Parental feedback weighed heavily into our protocol design. Several suggestions were made during the pilot for further environment modification including visual communication boards, additional parent information specific for children with ASD, and the need for consistency across visits, which were implemented. Unfortunately, we were unable to complete reliable post-discharge home follow-up. Parental feedback was obtained post-induction while their child was in the OR. Although this was a reliable way to obtain feedback, information on postoperative behaviour changes, sleep disturbance, and postoperative nausea and vomiting after discharge was not collected. This is an important area for improvement in future studies.

The success of the protocol was assessed using feedback from parents and healthcare providers, and using sedation and emotional scales. The sedation and emotional scales were previously developed to assess effectiveness of preanesthetic medication.22,23,25 Future studies should more precisely capture the anxiety level of patients distinct from their level of sedation; this may require using a different scale. Patients with ASD are believed to have a higher incidence of anxiety; nevertheless, no anxiety scale is currently validated for autistic children.37 As the larger study will include both severe and higher functioning patients with ASD, having feedback from the patients directly will be an important additional source of information.

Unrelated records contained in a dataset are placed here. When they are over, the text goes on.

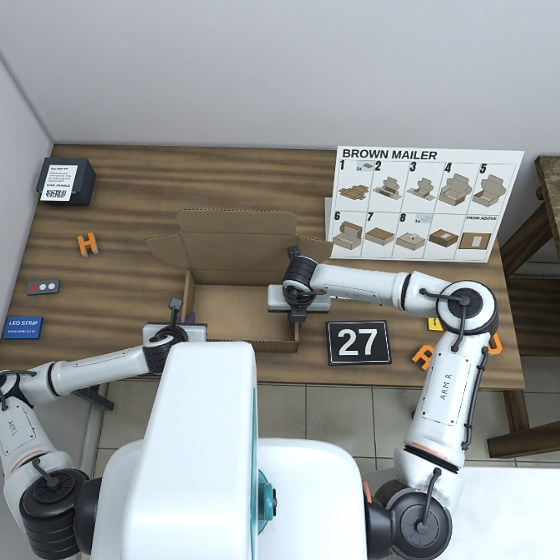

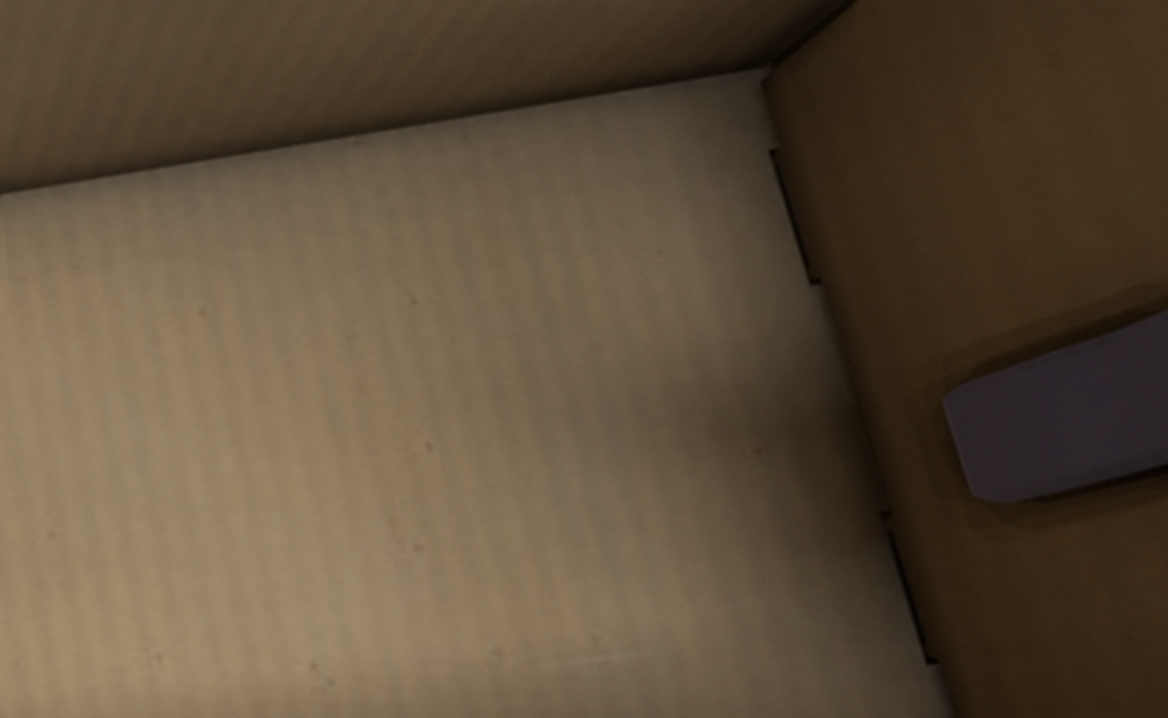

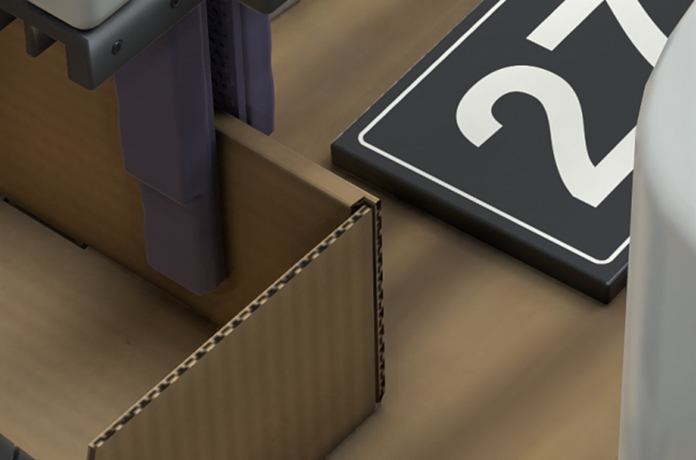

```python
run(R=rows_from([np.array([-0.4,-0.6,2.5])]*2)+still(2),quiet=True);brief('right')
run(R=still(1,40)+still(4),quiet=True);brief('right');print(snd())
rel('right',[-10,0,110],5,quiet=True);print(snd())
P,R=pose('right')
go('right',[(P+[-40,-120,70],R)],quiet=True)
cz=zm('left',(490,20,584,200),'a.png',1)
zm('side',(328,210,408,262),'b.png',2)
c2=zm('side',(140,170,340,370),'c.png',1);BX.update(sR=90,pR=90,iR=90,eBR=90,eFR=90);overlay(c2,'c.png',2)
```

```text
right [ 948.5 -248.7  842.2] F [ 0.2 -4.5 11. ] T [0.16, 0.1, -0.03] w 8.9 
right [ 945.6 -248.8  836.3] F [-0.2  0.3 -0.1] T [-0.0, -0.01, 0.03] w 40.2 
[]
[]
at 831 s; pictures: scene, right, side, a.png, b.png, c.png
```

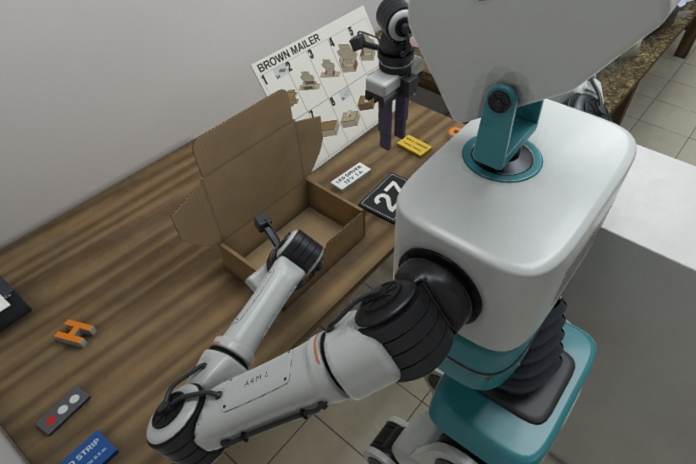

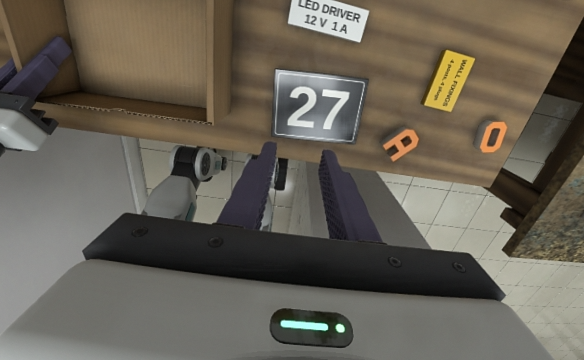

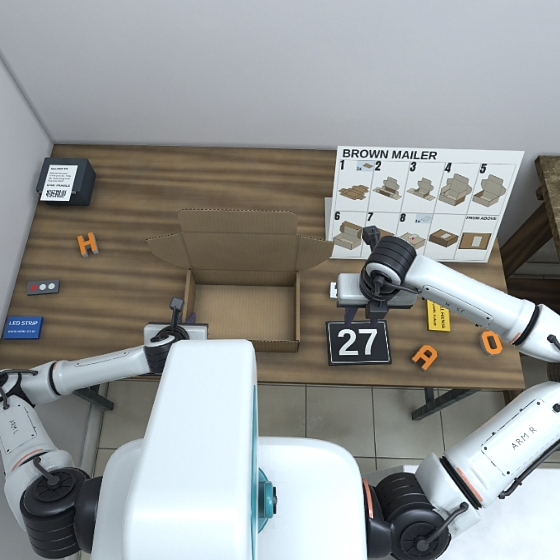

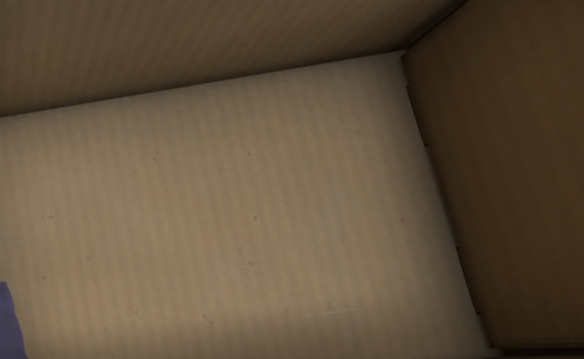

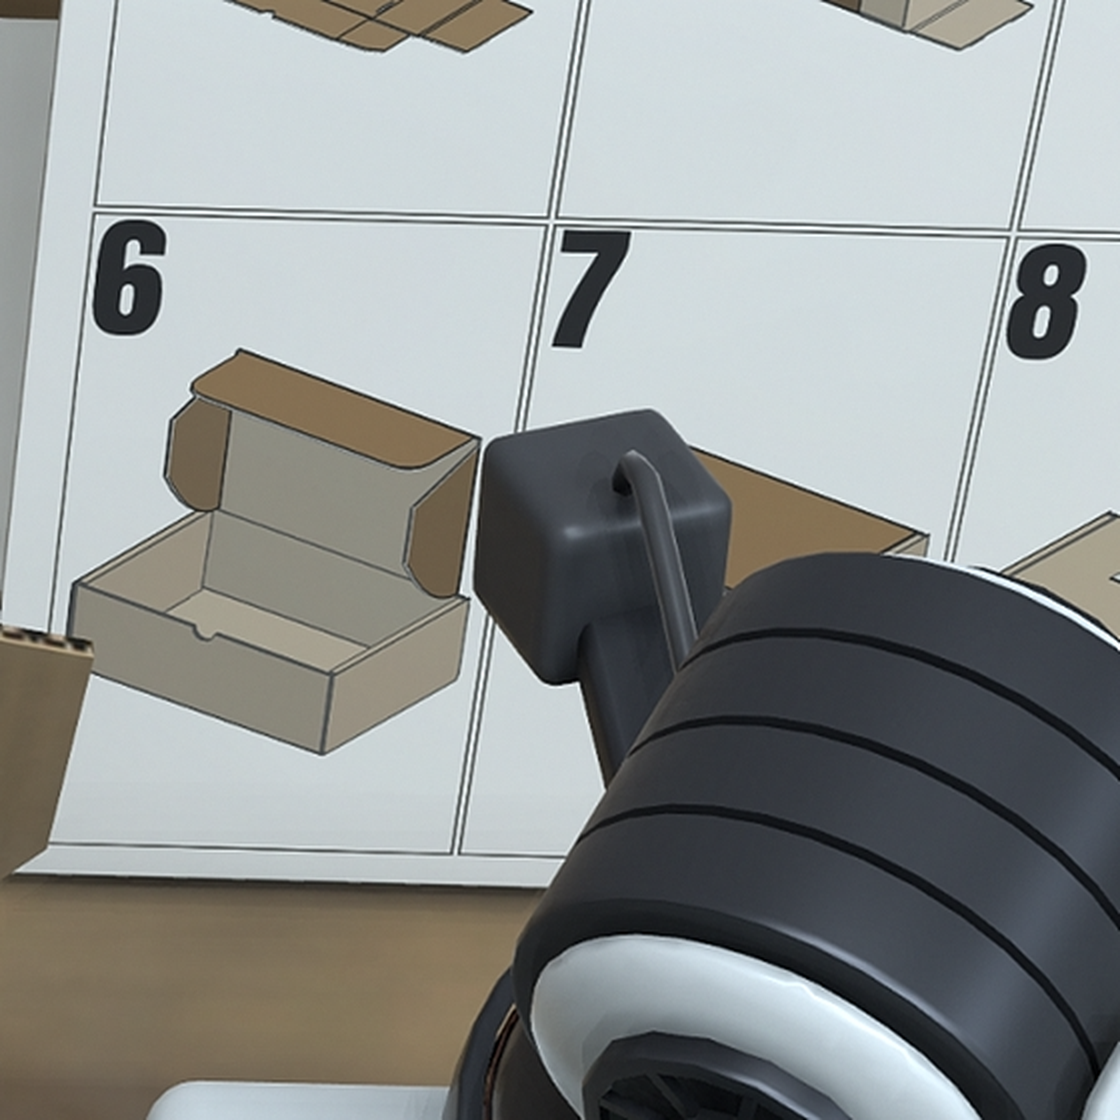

This pilot study shows that a multidisciplinary perioperative care pathway that improves the perioperative experience for severely autistic children and their families is feasible at our institution, which previously did not utilize premedication, quiet rooms, or CLS. With 100% acceptability among healthcare providers, our Special Accommodations program, which features individualized planning, formalized communication between healthcare providers and parents, and discriminant use of premedication, has changed practice at our institution.